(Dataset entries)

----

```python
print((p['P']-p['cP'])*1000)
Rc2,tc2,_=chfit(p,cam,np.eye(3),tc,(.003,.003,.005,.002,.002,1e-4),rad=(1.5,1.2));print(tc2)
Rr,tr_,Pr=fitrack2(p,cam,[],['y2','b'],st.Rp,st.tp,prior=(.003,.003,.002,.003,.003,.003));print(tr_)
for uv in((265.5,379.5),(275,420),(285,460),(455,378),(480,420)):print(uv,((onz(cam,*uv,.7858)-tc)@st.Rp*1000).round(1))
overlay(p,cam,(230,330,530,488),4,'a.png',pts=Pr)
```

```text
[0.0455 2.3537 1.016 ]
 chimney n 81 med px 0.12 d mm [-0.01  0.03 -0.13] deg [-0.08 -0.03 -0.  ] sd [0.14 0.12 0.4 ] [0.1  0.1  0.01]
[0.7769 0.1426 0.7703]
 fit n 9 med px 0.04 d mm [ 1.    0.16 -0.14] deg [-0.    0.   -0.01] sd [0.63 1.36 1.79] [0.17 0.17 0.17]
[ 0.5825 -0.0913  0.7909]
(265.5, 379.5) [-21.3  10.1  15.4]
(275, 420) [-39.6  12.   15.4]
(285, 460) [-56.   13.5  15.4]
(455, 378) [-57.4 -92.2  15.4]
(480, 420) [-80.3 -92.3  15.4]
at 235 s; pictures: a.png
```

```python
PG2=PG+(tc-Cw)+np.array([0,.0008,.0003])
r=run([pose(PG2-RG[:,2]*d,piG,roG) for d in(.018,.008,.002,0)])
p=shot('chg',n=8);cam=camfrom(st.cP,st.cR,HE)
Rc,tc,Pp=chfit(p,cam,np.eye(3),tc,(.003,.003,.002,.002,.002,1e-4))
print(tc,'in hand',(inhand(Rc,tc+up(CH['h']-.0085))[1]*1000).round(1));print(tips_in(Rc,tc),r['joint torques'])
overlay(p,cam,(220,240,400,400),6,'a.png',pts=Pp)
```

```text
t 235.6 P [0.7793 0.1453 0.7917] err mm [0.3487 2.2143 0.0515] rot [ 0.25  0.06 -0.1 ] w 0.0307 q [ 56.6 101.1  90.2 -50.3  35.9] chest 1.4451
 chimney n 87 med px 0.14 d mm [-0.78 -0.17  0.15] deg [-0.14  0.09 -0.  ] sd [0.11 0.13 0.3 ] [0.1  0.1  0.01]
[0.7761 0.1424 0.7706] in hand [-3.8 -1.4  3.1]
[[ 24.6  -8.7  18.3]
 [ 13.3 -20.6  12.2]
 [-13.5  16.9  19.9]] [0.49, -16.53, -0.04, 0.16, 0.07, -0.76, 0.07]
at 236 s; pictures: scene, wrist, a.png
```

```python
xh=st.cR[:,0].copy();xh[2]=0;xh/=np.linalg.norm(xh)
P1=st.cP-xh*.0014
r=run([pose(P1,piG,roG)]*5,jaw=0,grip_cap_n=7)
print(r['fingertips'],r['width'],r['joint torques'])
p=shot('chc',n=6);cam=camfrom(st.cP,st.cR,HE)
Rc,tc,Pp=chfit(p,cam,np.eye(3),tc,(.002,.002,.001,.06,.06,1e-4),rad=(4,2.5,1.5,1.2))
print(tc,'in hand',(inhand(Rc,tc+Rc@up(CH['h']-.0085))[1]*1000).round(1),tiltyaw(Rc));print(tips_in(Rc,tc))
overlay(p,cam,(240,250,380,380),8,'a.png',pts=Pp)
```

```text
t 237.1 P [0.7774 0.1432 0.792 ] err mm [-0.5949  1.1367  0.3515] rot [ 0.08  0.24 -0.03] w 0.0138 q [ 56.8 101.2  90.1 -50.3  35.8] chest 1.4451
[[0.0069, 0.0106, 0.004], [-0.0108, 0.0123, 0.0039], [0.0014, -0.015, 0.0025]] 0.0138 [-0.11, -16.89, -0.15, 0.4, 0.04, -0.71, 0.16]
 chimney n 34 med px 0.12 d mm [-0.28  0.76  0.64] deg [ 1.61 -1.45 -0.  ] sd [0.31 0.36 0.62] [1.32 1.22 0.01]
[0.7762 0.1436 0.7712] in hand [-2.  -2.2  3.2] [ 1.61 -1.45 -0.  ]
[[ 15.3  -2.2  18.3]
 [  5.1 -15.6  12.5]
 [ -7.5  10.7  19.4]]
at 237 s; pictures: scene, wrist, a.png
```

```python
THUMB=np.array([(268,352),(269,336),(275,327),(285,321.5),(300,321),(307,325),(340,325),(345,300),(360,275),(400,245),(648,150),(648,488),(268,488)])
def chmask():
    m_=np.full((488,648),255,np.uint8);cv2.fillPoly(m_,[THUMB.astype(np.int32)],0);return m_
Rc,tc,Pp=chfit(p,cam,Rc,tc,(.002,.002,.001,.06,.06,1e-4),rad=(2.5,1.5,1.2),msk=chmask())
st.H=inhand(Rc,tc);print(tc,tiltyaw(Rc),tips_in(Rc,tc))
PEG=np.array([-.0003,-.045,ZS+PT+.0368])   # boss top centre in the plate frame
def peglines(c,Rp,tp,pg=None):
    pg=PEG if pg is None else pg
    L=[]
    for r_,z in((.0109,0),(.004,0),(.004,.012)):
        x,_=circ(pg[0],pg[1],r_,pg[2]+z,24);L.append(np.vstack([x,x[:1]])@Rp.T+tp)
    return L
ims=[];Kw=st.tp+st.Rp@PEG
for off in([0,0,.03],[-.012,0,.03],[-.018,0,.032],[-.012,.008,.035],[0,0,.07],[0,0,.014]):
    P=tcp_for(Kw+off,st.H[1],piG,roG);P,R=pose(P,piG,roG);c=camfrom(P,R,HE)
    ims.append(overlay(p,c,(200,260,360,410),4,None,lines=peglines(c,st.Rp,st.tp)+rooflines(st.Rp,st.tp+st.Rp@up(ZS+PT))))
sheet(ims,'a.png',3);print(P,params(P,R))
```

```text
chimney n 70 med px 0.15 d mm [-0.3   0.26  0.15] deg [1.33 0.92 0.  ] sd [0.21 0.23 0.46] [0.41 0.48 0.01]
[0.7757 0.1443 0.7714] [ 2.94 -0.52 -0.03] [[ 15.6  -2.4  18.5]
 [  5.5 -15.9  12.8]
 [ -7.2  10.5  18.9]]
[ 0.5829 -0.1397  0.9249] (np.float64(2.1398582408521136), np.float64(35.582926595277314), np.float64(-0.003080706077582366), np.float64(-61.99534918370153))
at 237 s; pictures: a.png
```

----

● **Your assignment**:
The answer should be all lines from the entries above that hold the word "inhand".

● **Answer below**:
print(tc,'in hand',(inhand(Rc,tc+up(CH['h']-.0085))[1]*1000).round(1));print(tips_in(Rc,tc),r['joint torques'])
print(tc,'in hand',(inhand(Rc,tc+Rc@up(CH['h']-.0085))[1]*1000).round(1),tiltyaw(Rc));print(tips_in(Rc,tc))
st.H=inhand(Rc,tc);print(tc,tiltyaw(Rc),tips_in(Rc,tc))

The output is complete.